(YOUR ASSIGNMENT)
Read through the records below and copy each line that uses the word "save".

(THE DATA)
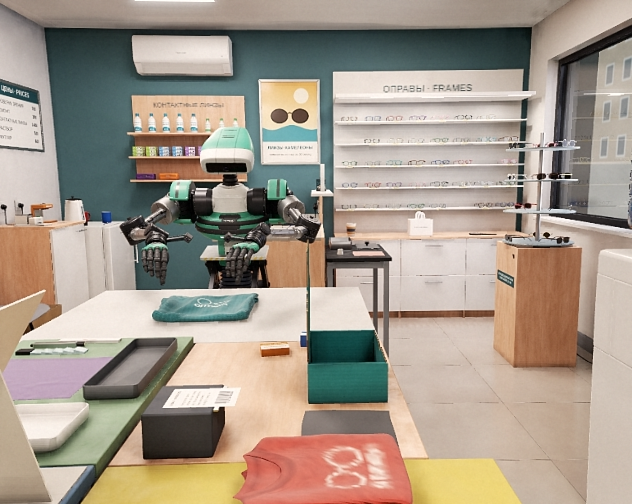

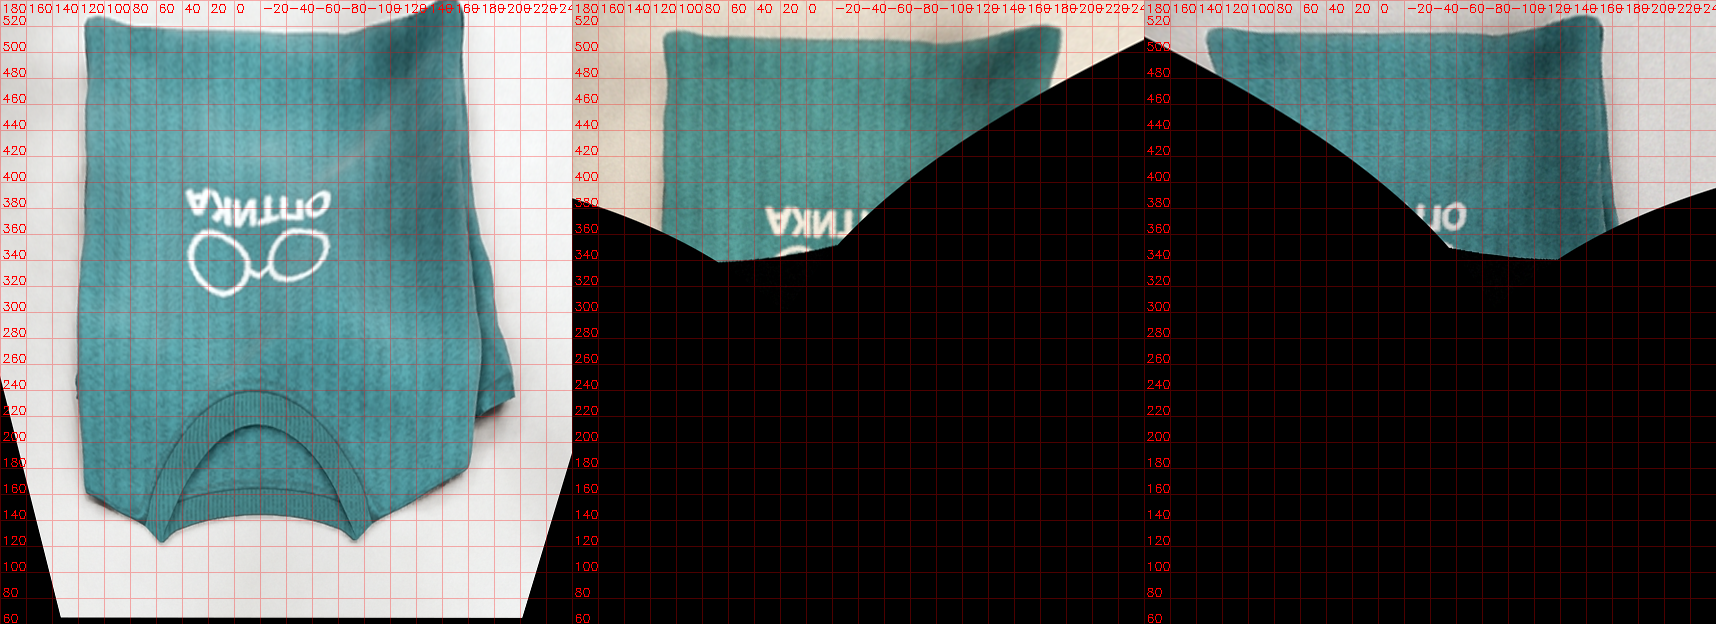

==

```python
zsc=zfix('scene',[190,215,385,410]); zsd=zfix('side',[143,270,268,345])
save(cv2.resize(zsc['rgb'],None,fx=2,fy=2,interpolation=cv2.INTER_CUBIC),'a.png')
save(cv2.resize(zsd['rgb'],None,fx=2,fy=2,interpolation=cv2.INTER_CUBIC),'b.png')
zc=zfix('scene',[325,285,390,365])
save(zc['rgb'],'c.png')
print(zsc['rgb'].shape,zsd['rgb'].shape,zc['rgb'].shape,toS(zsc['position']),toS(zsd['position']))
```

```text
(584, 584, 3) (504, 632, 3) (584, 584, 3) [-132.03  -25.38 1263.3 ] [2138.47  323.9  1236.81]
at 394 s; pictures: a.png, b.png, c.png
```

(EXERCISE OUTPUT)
save(cv2.resize(zsc['rgb'],None,fx=2,fy=2,interpolation=cv2.INTER_CUBIC),'a.png')
save(cv2.resize(zsd['rgb'],None,fx=2,fy=2,interpolation=cv2.INTER_CUBIC),'b.png')
save(zc['rgb'],'c.png')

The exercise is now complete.